Hi A.. I've been a foster parent for 10 years so I've seen the exact behaviors you are describing. His acting out when he goes back to his grandparents is not necessarily a bad thing. That indicates he is very well bonded to them and he trusts them completely. This is a good thing. He has a safe place to let his emotions out. This will only help him in learning to deal with this transition. Because he is so bonded to him it proves he's capable of bonding and will learn to transition that extremely strong bond to you. The kids that don't care and show no emotions over changes like the one your son is going through are the kids that usually have severe emotional problems.

He is too young to verbalize his own emotions about this huge change in his life. 3 y.o. are just really starting to label emotions so to label and understand what's going on is just too much to ask. Something we always did with our younger kids was to say something like, "Gosh it seems like you always have a hard time when you come home from a visit with your mom. It must be really hard to leave her. That shows me you love her an awful lot. One thing I'm happy about is that you feel safe here to let out how you feel. Anytime you are sad or confused we can always find a way to help you." He is also at an age where he can see how most families are and is probably realizing his family is different. He wont' be able to understand why right now. It may be good idea to get a picture book about different types of families so that he can see that he has a great family with lots of people that love him enough to want to raise him.
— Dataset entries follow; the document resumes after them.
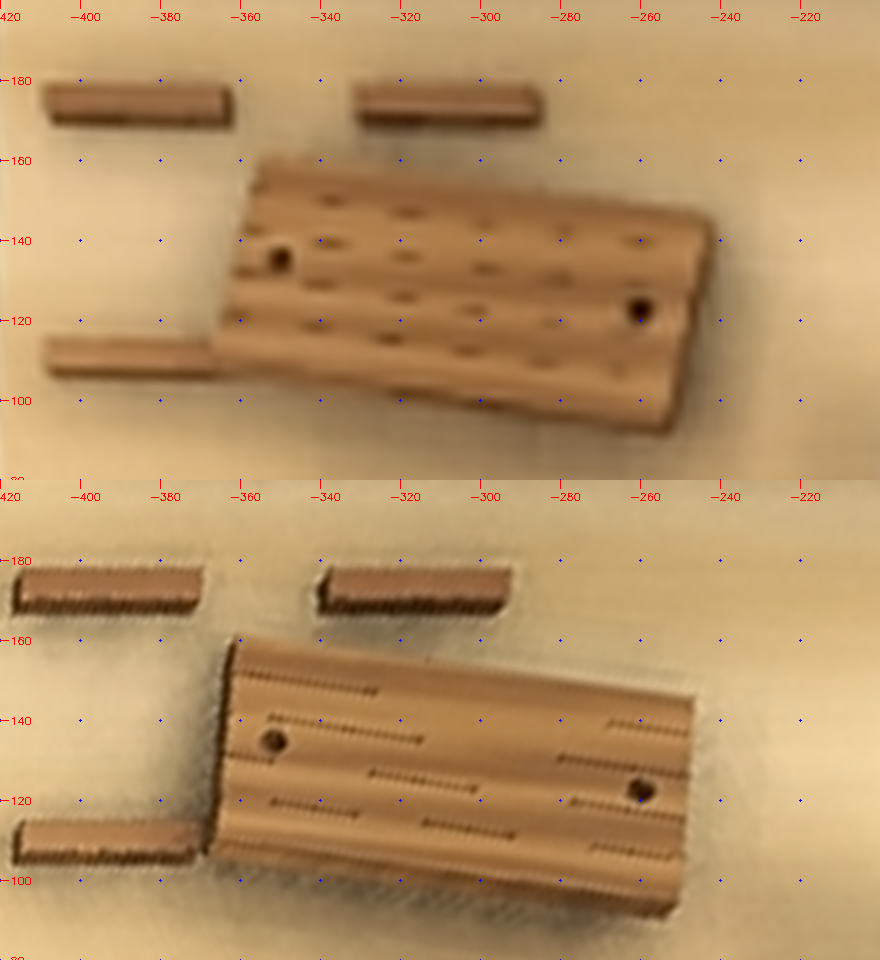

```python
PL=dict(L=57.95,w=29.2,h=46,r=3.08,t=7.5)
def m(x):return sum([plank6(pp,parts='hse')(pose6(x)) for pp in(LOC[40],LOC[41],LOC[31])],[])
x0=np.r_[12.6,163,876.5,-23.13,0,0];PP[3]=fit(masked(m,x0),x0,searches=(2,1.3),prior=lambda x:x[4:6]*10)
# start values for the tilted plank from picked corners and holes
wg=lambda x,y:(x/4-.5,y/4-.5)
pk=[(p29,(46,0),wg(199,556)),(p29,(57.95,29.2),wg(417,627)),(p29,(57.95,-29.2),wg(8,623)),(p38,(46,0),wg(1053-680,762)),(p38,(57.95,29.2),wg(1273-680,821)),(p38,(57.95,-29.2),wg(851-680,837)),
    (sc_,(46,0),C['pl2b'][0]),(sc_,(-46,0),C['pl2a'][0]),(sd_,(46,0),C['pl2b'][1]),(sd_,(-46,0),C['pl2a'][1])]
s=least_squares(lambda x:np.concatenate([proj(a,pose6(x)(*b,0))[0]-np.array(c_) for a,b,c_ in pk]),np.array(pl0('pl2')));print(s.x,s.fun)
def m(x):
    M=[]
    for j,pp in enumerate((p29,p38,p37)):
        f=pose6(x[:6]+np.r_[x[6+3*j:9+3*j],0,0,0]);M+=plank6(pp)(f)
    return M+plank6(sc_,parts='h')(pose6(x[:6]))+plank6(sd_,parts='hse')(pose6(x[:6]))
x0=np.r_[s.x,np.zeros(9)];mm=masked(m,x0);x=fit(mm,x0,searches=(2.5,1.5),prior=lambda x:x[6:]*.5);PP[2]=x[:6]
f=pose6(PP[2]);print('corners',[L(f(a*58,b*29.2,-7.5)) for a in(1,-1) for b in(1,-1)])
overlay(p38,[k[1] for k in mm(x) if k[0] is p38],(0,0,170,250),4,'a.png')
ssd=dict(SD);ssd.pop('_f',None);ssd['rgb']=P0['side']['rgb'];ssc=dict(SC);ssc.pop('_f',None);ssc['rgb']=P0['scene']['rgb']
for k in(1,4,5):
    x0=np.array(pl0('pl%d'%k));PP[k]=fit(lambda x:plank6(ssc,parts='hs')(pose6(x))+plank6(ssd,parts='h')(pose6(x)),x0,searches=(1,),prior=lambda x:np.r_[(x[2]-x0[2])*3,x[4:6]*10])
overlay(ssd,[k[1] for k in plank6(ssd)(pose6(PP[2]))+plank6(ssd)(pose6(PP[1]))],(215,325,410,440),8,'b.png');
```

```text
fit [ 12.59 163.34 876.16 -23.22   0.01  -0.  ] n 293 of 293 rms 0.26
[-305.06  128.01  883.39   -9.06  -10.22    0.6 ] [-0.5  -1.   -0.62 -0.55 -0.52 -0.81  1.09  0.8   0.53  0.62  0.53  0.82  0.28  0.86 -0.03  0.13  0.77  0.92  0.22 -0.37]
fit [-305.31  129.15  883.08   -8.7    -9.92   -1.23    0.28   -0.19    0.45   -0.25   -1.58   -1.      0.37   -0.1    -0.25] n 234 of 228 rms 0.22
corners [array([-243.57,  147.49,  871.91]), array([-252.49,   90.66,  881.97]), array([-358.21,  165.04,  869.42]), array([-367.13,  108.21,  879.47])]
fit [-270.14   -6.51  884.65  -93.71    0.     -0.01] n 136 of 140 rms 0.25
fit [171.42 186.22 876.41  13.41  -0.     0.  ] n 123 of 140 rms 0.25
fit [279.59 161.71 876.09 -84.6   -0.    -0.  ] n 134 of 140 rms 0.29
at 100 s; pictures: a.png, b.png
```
Kids that aren't living with their biological parents can also feel like they have betrayed that parent because they care about someone else (their current caregiver). So his acting out could be his way of proving to you that he really loves you. That's why reasurring his love for you and his feelings of loving the grandparents is such an important part to his moving on. Over the years we found the kids that had visits with parents that were supportive of us had less problems with the transition than those that talked bad about us. The supportive parents would tell them they were being well taken care of and that it seemed like we really loved them (which we did). The ones that said things about us not being any good or not caring about them were the kids that struggled the most.

The crying and clinginess at daycare doesn't suprise me at all. The people he trusts most in the world (you and his grandparents) are not with him during this time and he is going through a major life transition. We sent our kids to school/daycare with laminated pictures of whatever meant the most to them. I hope this helps.